Pins & Needles, Tingling sensation

Pins and needles can be customized as either small, white noise-like dots that move sporadically, or they can be increased to larger circles and a more tingling-like sensation. Much like shooting pain, the general area of this is identified by drawing on the area of the body, and subsequently, this is shown with the appropriate animation.

Shooting Pain

Using the slider to find the correct layer and placement of the pain is a universal functionality that works for all pain descriptors. The customization of shooting pain allows the user to use the slider to decide the soreness level, meaning the width of the red affected area.

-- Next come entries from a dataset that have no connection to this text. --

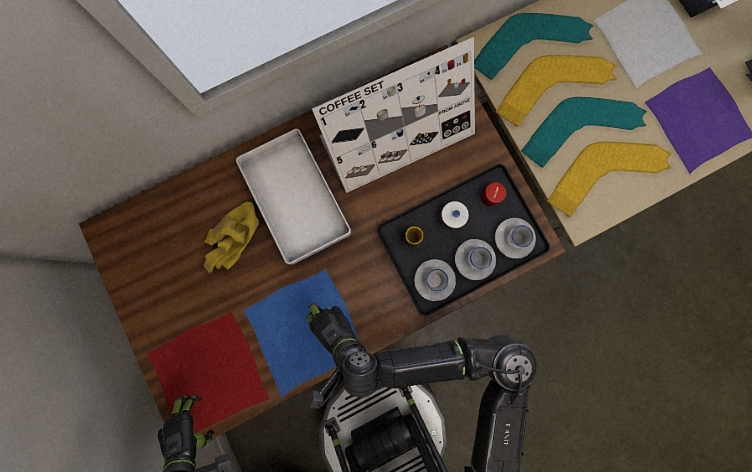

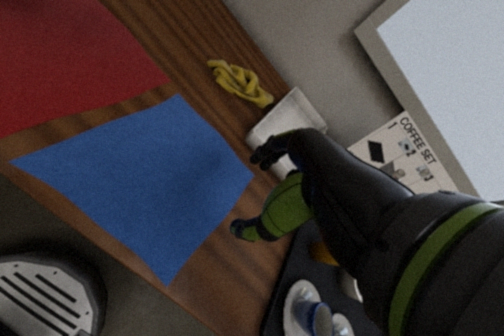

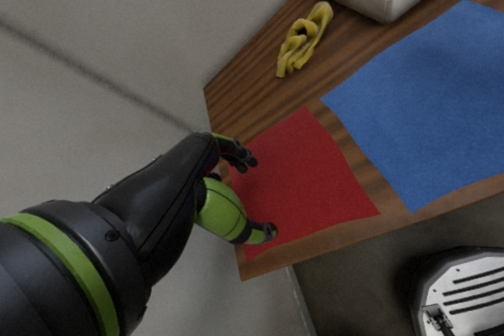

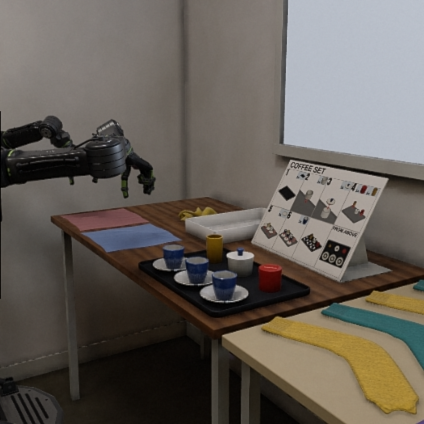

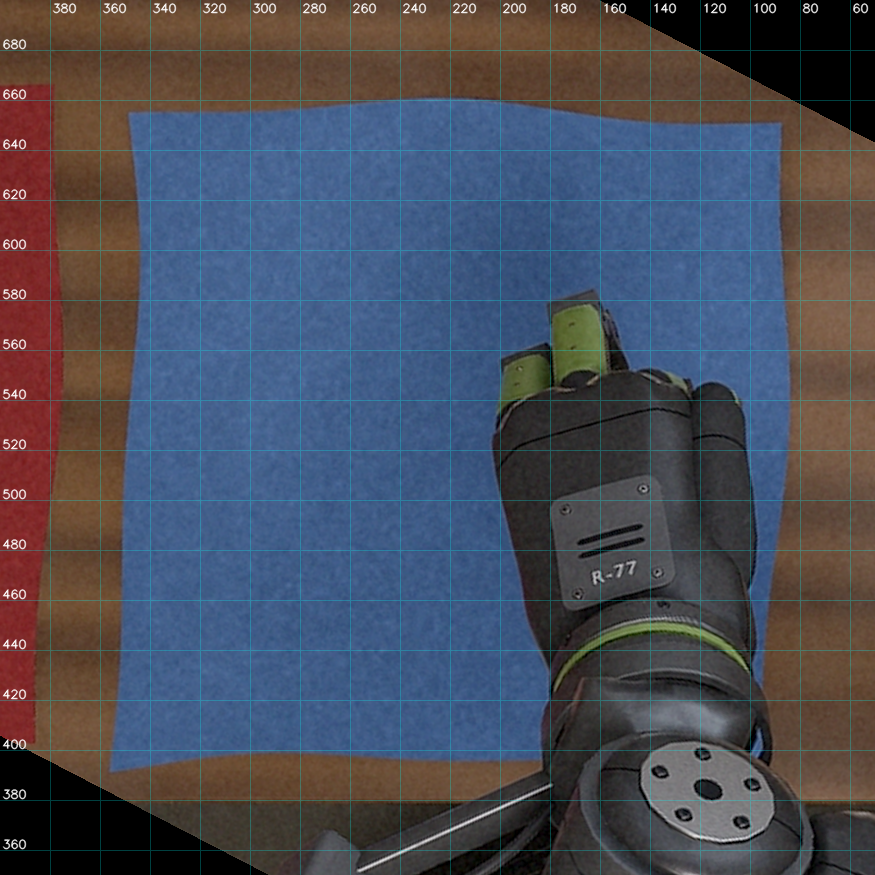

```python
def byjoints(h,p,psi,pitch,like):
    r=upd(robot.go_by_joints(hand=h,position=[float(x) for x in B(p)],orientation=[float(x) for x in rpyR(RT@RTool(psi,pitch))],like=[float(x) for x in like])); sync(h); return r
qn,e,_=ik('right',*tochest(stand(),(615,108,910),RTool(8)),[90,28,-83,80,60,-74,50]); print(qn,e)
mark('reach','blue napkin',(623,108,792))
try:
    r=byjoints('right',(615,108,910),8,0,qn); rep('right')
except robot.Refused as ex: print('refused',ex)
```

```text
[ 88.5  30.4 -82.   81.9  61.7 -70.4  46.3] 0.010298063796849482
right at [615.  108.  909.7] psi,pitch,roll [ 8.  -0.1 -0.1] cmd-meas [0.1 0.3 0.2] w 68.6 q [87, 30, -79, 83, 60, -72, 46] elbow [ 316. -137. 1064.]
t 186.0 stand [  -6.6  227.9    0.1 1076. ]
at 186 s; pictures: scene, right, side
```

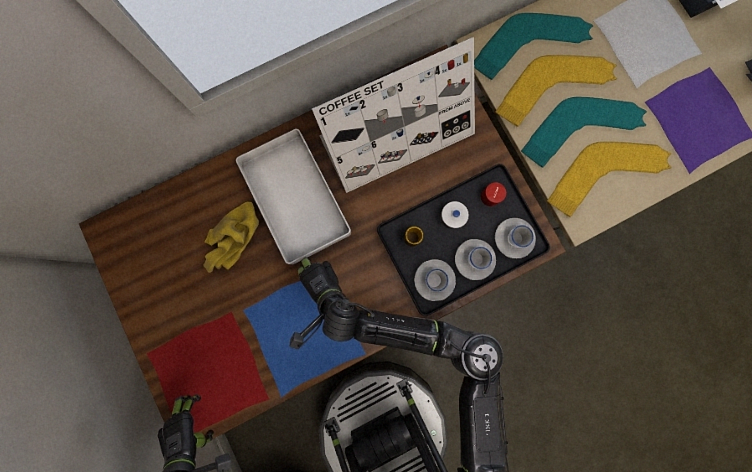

For placement, a line is drawn by the patient, which is then animated as a moving, shooting white arrow down the drawn path.

Stabbing pain

Less frequent stabs of pain are categorized as sharp pain whilst multiple ones are called stabbing pain. This is an important differentiation and using the slider the patient can customize the animation to show multiple white lines hit the body. Once placed, the impact area in red can be moulded accordingly.

Pulsing/throbbing pain

Pulsing pain is depicted as circles that pulse outwards in a growing and disappearing motion. The changeable parameter is that the patient can use the slider to increase the frequency of the throbbing pain.

Burning sensation

A burning sensation is a much more area-focused type of pain and can be drawn on the body much like one would use generalizing hand movements to show the affected area. Once this placement is drawn by the patient, Painmap renders the animation as a slightly radiating glow on the place where the patient has placed it.